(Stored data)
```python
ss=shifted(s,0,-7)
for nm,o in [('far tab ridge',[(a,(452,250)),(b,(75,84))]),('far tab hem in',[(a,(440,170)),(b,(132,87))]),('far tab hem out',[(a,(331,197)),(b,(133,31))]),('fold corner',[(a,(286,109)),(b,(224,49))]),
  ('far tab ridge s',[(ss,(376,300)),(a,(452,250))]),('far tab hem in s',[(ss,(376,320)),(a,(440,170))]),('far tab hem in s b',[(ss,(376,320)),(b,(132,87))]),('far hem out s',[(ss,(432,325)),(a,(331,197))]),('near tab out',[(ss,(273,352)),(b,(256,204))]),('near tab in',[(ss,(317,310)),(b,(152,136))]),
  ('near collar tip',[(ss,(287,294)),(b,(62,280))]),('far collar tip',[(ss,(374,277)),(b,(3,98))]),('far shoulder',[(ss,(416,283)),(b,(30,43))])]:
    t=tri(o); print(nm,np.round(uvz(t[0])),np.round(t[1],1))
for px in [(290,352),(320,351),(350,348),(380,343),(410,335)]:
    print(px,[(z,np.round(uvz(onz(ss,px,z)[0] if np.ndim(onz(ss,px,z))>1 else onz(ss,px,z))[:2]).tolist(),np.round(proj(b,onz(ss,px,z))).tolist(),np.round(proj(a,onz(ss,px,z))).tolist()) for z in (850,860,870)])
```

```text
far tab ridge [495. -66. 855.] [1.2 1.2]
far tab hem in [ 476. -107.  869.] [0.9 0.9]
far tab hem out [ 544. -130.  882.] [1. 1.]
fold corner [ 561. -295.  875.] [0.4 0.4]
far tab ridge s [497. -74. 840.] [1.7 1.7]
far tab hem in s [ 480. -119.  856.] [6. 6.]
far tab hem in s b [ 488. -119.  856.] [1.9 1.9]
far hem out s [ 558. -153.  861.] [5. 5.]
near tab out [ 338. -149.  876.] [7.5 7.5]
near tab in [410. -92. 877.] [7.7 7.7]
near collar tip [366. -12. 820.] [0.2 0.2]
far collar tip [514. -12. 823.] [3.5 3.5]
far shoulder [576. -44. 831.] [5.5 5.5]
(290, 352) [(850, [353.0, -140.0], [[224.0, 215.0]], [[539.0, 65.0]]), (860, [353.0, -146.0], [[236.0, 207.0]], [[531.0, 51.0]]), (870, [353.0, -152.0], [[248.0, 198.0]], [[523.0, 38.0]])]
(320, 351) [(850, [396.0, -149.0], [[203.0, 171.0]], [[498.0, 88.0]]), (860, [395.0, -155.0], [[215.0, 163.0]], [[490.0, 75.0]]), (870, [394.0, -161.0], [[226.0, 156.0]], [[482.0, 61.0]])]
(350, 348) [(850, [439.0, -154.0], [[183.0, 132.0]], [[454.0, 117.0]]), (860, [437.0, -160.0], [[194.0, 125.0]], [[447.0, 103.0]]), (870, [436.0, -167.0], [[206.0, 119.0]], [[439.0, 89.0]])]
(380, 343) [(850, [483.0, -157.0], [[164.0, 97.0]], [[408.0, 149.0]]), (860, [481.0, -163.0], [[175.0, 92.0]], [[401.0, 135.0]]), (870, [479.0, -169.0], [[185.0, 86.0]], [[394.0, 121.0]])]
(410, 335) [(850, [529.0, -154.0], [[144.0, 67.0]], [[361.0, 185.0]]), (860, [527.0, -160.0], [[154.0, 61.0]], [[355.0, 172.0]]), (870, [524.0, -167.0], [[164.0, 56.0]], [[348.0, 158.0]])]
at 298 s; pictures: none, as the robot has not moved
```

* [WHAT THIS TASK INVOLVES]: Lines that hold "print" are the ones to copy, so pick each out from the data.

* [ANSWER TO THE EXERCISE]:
    t=tri(o); print(nm,np.round(uvz(t[0])),np.round(t[1],1))
    print(px,[(z,np.round(uvz(onz(ss,px,z)[0] if np.ndim(onz(ss,px,z))>1 else onz(ss,px,z))[:2]).tolist(),np.round(proj(b,onz(ss,px,z))).tolist(),np.round(proj(a,onz(ss,px,z))).tolist()) for z in (850,860,870)])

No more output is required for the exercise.